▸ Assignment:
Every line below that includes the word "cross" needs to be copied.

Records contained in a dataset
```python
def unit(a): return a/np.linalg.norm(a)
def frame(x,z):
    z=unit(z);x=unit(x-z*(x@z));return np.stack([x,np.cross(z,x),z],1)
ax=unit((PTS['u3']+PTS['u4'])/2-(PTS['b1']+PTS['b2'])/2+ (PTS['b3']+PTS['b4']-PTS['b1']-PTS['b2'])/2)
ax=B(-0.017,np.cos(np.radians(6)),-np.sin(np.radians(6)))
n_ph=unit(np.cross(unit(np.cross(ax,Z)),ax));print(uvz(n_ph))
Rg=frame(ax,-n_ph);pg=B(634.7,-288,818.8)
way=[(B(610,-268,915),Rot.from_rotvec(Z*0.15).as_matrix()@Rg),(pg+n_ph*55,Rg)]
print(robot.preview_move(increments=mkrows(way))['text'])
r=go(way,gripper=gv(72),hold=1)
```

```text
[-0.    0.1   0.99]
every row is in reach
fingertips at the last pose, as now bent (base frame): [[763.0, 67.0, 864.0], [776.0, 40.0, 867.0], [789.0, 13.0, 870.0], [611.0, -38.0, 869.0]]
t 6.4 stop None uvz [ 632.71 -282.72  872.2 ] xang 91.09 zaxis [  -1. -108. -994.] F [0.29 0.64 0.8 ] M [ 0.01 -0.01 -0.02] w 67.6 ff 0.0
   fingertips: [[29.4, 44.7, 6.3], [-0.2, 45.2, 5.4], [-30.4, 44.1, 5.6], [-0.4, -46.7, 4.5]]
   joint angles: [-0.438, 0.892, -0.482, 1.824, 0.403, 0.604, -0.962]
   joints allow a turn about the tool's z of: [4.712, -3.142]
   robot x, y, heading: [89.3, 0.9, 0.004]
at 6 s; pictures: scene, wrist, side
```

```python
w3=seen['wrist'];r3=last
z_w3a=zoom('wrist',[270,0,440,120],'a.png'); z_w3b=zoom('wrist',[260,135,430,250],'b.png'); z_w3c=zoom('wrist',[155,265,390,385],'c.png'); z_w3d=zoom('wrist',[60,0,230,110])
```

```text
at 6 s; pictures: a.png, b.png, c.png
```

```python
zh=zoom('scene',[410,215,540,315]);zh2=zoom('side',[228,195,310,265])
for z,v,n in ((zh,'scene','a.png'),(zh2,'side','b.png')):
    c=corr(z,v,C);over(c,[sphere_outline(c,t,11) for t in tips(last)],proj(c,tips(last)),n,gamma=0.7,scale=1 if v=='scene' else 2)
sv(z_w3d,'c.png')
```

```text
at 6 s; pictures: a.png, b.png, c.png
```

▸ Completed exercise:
    z=unit(z);x=unit(x-z*(x@z));return np.stack([x,np.cross(z,x),z],1)
n_ph=unit(np.cross(unit(np.cross(ax,Z)),ax));print(uvz(n_ph))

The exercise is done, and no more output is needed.